Flexural characteristics of additively manufactured continuous fiber-reinforced honeycomb sandwich structures

Abstract

Additive manufacturing of continuous fiber filament is an advanced process that combines continuous strands of reinforcing fibers with thermoplastic materials to create composite parts. Previous studies have explored the potential of this technology to produce solid composite materials, but its potential for the production of sandwich panels has been limited. For instance, continuous fiber can be used to reinforce the faces while lightweight customized lattice structures could be selected for the core, all built integrally in one single process. This study analyzes the effect of reinforcement material and fiber orientation on the flexural behavior of continuous fiber-reinforced sandwich structures built entirely using a commercially available fused filament fabrication printer. Three-point bending tests were carried out on sandwich panel specimens, which were built using nylon reinforced with chopped carbon fiber and two reinforcement fibers, glass or carbon fiber.

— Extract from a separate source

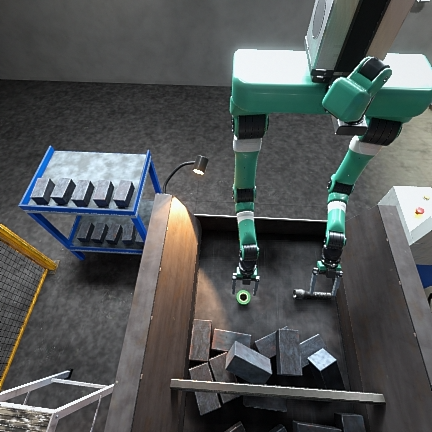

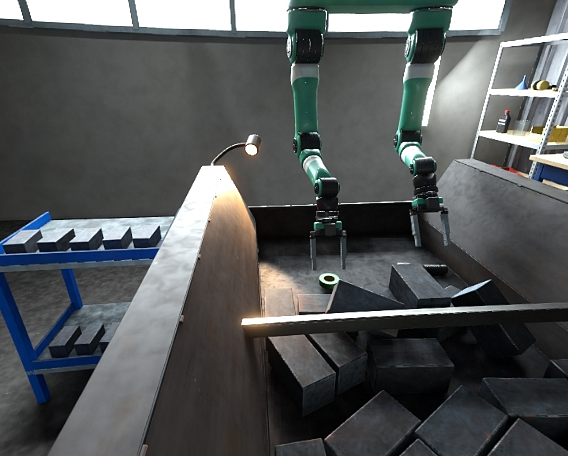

The carbon fiber-reinforced sandwich panels had a higher rigidity than those reinforced with glass fiber, but carbon fiber showed significant scattering. Additionally, we explored the influence of fiber content on the flexural behavior of the composite sandwich panels. As predicted by the theoretical models, a higher fiber content led to higher values of flexural modulus and strength. The analytical models were able to predict the flexural modulus and critical load with a relative error of approximately 20 % for low fiber volume fraction in the facing. On the other hand, in carbon fiber-reinforced specimens, when doubling the fiber volume fraction in the facing, the relative error was above 60 %.